Levantei os olhos e aquele homem apontava para cima.

Lá em cima, o sol, lutando para irromper entre as nuvens.



Meu pai era um brincalhão.

Próximo a passagem, era uma pessoa simplória.

A luz desta vida se apagava ante nossos olhos.

Morreu dormindo. Como acho que morrem os bons.

Mas sempre me lembro do seu peculiar bom humor.

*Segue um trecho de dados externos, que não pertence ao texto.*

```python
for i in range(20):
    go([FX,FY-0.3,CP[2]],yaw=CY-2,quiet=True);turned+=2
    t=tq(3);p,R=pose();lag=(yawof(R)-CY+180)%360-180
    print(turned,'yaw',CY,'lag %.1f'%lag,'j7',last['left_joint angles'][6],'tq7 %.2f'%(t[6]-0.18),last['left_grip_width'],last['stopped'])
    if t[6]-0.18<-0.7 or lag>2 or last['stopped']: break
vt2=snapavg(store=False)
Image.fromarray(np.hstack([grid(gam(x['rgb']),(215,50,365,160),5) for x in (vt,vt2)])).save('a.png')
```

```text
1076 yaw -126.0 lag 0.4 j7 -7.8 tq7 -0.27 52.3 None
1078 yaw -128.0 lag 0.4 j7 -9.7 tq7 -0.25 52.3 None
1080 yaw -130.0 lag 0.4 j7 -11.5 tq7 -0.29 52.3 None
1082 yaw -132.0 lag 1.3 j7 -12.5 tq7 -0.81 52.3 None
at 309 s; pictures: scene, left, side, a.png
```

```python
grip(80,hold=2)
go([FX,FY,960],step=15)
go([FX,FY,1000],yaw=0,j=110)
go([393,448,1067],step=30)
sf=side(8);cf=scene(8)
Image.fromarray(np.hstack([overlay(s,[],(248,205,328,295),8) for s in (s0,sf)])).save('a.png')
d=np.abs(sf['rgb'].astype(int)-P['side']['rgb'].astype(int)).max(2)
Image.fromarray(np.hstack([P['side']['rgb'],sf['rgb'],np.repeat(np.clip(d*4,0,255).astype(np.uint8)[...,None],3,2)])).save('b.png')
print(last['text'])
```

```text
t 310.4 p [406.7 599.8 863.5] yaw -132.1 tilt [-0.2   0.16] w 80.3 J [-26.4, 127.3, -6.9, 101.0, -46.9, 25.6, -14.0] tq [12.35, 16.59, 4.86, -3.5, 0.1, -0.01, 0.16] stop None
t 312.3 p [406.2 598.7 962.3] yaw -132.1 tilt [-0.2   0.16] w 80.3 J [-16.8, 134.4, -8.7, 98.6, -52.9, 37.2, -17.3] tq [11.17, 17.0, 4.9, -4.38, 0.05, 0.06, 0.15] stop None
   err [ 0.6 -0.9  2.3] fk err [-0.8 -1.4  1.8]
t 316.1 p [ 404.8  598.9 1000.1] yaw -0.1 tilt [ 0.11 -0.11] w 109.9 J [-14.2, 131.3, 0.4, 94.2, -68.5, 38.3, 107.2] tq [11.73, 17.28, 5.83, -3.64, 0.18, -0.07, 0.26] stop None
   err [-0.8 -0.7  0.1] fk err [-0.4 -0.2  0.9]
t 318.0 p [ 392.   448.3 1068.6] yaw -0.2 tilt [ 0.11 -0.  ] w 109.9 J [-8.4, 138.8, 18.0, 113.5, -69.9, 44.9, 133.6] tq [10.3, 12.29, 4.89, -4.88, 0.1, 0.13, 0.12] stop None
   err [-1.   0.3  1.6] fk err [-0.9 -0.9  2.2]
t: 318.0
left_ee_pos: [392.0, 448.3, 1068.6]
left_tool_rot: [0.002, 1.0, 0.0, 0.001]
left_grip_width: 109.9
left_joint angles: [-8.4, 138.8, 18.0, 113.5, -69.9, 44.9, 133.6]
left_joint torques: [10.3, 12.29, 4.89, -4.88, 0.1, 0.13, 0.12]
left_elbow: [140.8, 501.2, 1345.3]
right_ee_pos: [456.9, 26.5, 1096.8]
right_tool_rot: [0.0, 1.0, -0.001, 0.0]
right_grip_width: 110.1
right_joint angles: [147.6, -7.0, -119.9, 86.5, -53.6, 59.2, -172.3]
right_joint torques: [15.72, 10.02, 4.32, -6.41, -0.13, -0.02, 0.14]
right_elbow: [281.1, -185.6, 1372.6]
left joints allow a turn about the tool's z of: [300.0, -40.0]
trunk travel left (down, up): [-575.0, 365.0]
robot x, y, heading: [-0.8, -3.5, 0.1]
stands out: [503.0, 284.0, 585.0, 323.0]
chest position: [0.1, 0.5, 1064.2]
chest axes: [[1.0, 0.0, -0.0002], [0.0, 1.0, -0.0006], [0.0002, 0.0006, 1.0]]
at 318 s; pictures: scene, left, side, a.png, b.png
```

Quando, em tempos nebulosos como esses, eu gravemente dissesse para ele, “ninguém sabe o dia de amanhã, pai”, ele jocosamente diria – “Sexta-feira. Pois hoje é quinta, meu filho.

Meu pai sempre prometeu o sol se o sol saísse.

E nunca me faltou sol.

O calor dele ou a expectativa por ele.

Quando eu não o tinha hoje, eu sabia que um dia ele viria.

Não há  noite que dure para sempre.

Meu pai não viu a pandemia. Não como nós.

Mas tenho a genuína sensação de que agora ele está vendo.